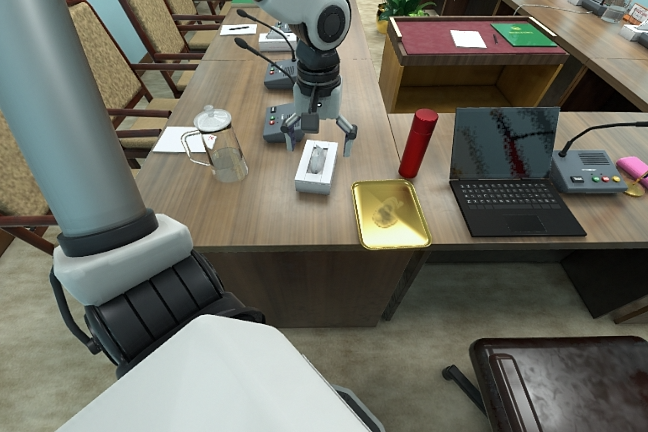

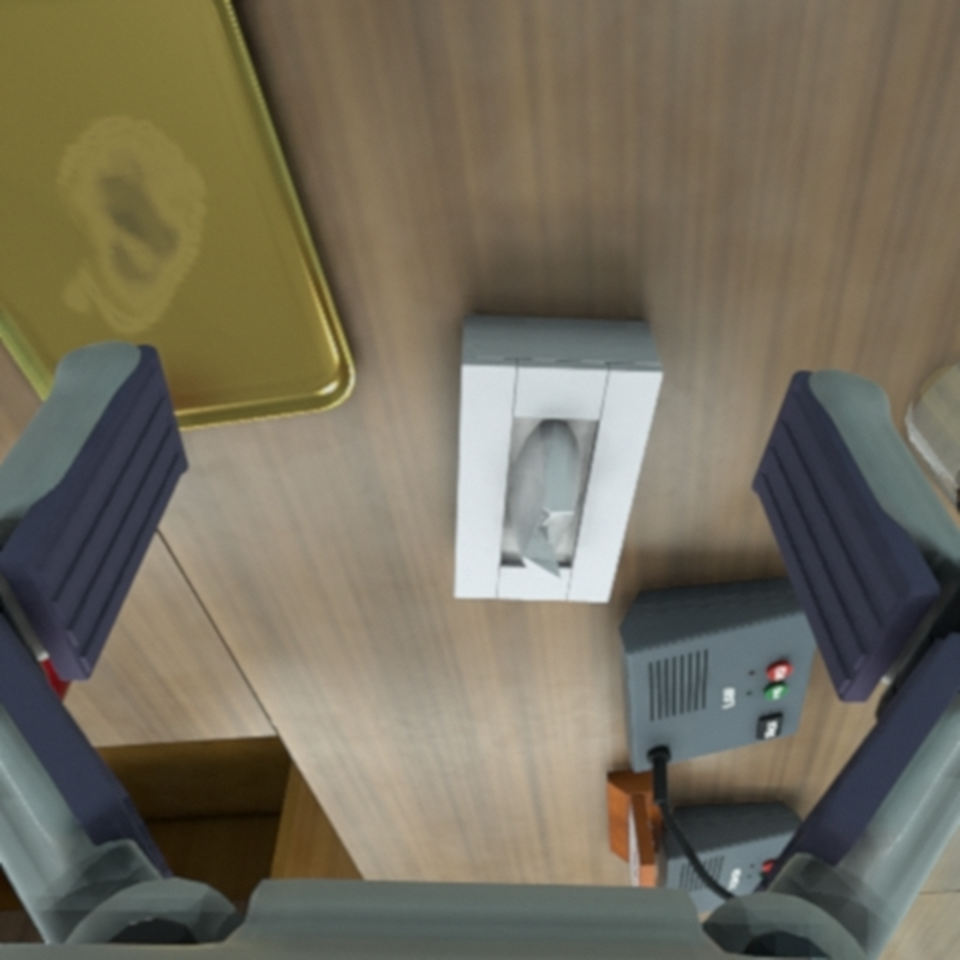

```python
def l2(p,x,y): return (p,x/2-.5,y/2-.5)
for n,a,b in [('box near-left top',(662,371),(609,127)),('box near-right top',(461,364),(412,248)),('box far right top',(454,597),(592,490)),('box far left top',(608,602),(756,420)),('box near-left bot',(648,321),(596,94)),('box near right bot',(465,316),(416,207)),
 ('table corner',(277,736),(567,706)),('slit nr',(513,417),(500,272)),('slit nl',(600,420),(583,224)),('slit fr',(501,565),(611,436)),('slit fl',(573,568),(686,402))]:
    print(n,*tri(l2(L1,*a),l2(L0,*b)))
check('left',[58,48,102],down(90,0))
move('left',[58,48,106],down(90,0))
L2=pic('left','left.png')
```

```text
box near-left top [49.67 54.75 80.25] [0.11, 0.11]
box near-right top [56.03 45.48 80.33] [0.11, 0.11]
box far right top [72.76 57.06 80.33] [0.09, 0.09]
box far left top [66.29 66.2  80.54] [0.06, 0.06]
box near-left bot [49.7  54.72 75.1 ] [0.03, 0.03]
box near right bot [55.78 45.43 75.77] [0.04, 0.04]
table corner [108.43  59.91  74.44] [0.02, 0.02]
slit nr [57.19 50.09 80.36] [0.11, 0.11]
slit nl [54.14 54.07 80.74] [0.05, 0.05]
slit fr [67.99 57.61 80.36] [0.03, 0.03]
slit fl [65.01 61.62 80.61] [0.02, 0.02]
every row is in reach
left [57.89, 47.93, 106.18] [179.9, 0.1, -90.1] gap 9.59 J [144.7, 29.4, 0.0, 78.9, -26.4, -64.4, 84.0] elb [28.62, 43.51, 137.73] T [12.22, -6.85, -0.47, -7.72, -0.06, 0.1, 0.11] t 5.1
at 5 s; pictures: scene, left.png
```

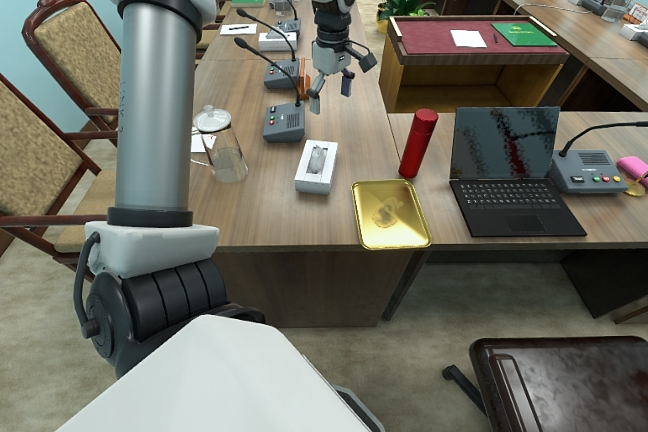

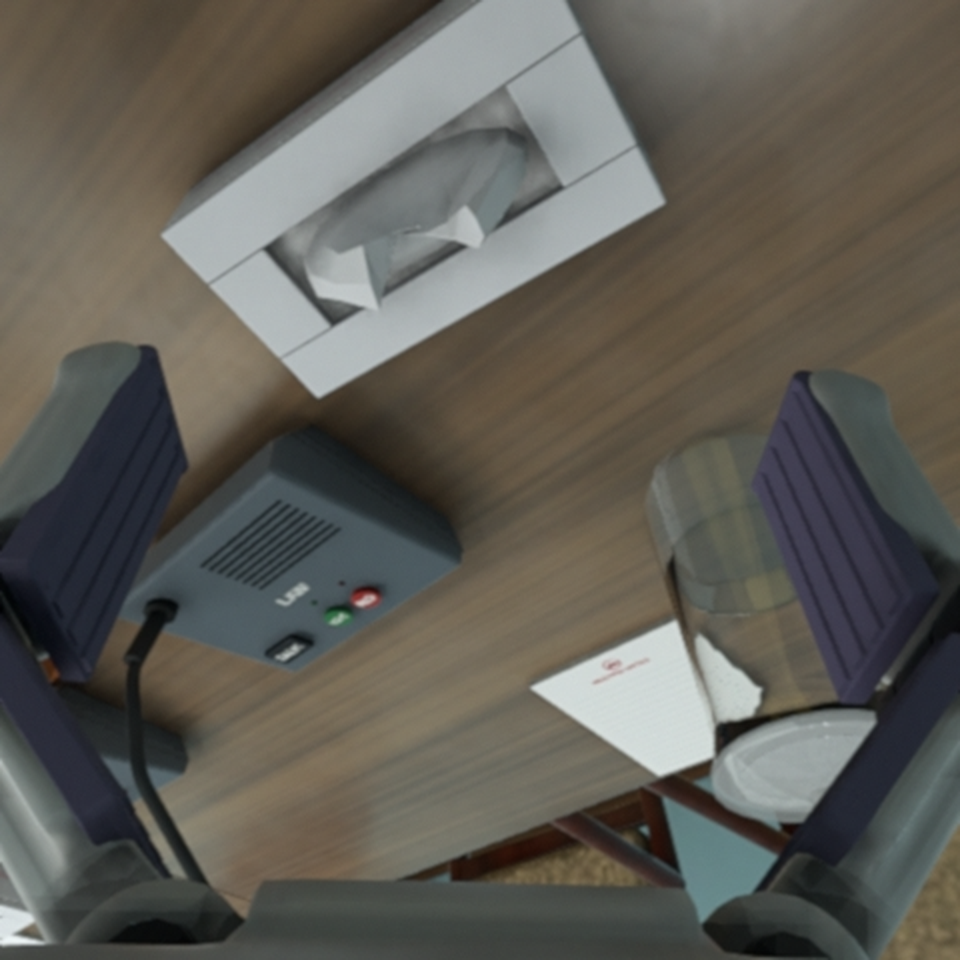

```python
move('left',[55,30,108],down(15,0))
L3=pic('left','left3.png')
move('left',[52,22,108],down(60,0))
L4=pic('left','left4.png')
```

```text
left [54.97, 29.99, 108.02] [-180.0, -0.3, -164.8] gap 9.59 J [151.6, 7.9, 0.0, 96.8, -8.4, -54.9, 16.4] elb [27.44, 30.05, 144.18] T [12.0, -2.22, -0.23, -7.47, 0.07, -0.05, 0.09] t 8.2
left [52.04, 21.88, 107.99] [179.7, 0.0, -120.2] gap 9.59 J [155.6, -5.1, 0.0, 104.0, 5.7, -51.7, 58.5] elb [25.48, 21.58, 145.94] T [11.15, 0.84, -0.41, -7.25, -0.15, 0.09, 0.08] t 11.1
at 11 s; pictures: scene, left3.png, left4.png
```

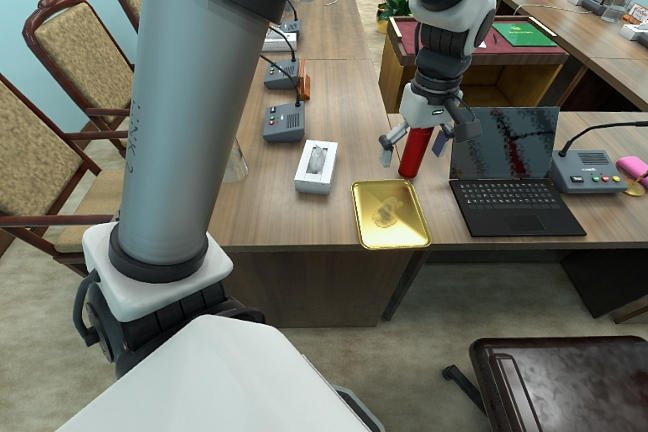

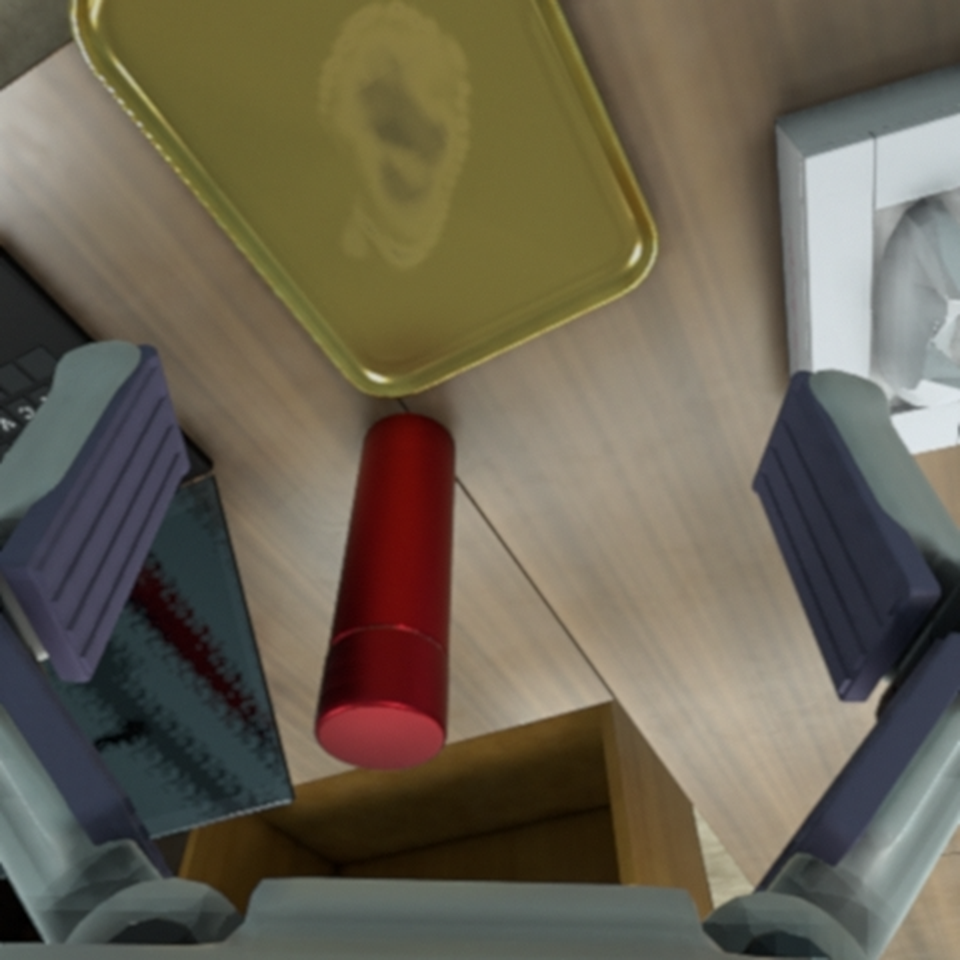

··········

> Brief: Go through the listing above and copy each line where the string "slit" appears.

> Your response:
 ('table corner',(277,736),(567,706)),('slit nr',(513,417),(500,272)),('slit nl',(600,420),(583,224)),('slit fr',(501,565),(611,436)),('slit fl',(573,568),(686,402))]:
slit nr [57.19 50.09 80.36] [0.11, 0.11]
slit nl [54.14 54.07 80.74] [0.05, 0.05]
slit fr [67.99 57.61 80.36] [0.03, 0.03]
slit fl [65.01 61.62 80.61] [0.02, 0.02]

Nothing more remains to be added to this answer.